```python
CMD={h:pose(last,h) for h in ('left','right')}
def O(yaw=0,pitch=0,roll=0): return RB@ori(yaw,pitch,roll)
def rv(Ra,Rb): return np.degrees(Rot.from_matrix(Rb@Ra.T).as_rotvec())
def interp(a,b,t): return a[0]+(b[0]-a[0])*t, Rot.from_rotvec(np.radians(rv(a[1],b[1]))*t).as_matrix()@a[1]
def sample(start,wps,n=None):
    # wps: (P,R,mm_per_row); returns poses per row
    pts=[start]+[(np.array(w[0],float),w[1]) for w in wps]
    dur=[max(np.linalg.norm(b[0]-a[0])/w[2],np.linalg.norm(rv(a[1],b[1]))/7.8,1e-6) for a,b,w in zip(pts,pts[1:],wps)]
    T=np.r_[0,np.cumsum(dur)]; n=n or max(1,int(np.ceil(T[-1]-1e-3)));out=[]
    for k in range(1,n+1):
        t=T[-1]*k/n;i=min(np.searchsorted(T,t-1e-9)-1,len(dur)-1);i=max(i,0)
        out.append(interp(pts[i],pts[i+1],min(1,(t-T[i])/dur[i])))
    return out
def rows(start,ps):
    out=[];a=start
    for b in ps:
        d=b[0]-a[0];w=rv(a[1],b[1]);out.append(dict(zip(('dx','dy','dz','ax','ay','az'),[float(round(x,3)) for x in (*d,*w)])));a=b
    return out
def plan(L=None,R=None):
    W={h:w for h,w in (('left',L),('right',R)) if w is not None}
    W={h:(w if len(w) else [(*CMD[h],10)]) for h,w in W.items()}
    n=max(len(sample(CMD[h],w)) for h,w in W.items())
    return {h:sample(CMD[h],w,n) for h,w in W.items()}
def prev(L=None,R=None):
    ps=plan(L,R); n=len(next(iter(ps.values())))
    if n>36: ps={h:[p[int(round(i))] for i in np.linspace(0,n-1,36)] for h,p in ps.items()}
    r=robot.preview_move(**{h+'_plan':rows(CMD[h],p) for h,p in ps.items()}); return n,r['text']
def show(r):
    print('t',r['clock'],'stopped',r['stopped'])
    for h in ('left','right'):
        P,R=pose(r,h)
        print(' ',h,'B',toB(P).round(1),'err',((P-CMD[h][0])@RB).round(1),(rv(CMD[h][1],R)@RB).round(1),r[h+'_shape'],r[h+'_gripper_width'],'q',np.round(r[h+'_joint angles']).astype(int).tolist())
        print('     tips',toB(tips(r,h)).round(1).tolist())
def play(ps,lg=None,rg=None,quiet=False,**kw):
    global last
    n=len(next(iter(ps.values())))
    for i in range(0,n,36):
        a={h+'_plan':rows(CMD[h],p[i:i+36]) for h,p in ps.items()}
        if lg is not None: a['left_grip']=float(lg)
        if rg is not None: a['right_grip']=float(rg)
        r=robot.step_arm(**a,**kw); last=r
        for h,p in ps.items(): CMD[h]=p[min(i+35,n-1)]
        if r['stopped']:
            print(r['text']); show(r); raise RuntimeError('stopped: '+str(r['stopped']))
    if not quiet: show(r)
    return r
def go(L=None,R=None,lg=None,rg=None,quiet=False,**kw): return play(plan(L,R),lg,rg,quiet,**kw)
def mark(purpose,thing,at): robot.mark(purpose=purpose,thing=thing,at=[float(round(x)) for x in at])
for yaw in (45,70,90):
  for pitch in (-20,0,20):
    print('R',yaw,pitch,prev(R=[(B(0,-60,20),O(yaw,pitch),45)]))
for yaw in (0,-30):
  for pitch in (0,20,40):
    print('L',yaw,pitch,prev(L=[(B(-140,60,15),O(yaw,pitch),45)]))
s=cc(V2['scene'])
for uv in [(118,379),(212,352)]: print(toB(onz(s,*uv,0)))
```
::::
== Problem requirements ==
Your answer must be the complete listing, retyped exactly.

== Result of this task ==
```python
CMD={h:pose(last,h) for h in ('left','right')}
def O(yaw=0,pitch=0,roll=0): return RB@ori(yaw,pitch,roll)
def rv(Ra,Rb): return np.degrees(Rot.from_matrix(Rb@Ra.T).as_rotvec())
def interp(a,b,t): return a[0]+(b[0]-a[0])*t, Rot.from_rotvec(np.radians(rv(a[1],b[1]))*t).as_matrix()@a[1]
def sample(start,wps,n=None):
    # wps: (P,R,mm_per_row); returns poses per row
    pts=[start]+[(np.array(w[0],float),w[1]) for w in wps]
    dur=[max(np.linalg.norm(b[0]-a[0])/w[2],np.linalg.norm(rv(a[1],b[1]))/7.8,1e-6) for a,b,w in zip(pts,pts[1:],wps)]
    T=np.r_[0,np.cumsum(dur)]; n=n or max(1,int(np.ceil(T[-1]-1e-3)));out=[]
    for k in range(1,n+1):
        t=T[-1]*k/n;i=min(np.searchsorted(T,t-1e-9)-1,len(dur)-1);i=max(i,0)
        out.append(interp(pts[i],pts[i+1],min(1,(t-T[i])/dur[i])))
    return out
def rows(start,ps):
    out=[];a=start
    for b in ps:
        d=b[0]-a[0];w=rv(a[1],b[1]);out.append(dict(zip(('dx','dy','dz','ax','ay','az'),[float(round(x,3)) for x in (*d,*w)])));a=b
    return out
def plan(L=None,R=None):
    W={h:w for h,w in (('left',L),('right',R)) if w is not None}
    W={h:(w if len(w) else [(*CMD[h],10)]) for h,w in W.items()}
    n=max(len(sample(CMD[h],w)) for h,w in W.items())
    return {h:sample(CMD[h],w,n) for h,w in W.items()}
def prev(L=None,R=None):
    ps=plan(L,R); n=len(next(iter(ps.values())))
    if n>36: ps={h:[p[int(round(i))] for i in np.linspace(0,n-1,36)] for h,p in ps.items()}
    r=robot.preview_move(**{h+'_plan':rows(CMD[h],p) for h,p in ps.items()}); return n,r['text']
def show(r):
    print('t',r['clock'],'stopped',r['stopped'])
    for h in ('left','right'):
        P,R=pose(r,h)
        print(' ',h,'B',toB(P).round(1),'err',((P-CMD[h][0])@RB).round(1),(rv(CMD[h][1],R)@RB).round(1),r[h+'_shape'],r[h+'_gripper_width'],'q',np.round(r[h+'_joint angles']).astype(int).tolist())
        print('     tips',toB(tips(r,h)).round(1).tolist())
def play(ps,lg=None,rg=None,quiet=False,**kw):
    global last
    n=len(next(iter(ps.values())))
    for i in range(0,n,36):
        a={h+'_plan':rows(CMD[h],p[i:i+36]) for h,p in ps.items()}
        if lg is not None: a['left_grip']=float(lg)
        if rg is not None: a['right_grip']=float(rg)
        r=robot.step_arm(**a,**kw); last=r
        for h,p in ps.items(): CMD[h]=p[min(i+35,n-1)]
        if r['stopped']:
            print(r['text']); show(r); raise RuntimeError('stopped: '+str(r['stopped']))
    if not quiet: show(r)
    return r
def go(L=None,R=None,lg=None,rg=None,quiet=False,**kw): return play(plan(L,R),lg,rg,quiet,**kw)
def mark(purpose,thing,at): robot.mark(purpose=purpose,thing=thing,at=[float(round(x)) for x in at])
for yaw in (45,70,90):
  for pitch in (-20,0,20):
    print('R',yaw,pitch,prev(R=[(B(0,-60,20),O(yaw,pitch),45)]))
for yaw in (0,-30):
  for pitch in (0,20,40):
    print('L',yaw,pitch,prev(L=[(B(-140,60,15),O(yaw,pitch),45)]))
s=cc(V2['scene'])
for uv in [(118,379),(212,352)]: print(toB(onz(s,*uv,0)))
```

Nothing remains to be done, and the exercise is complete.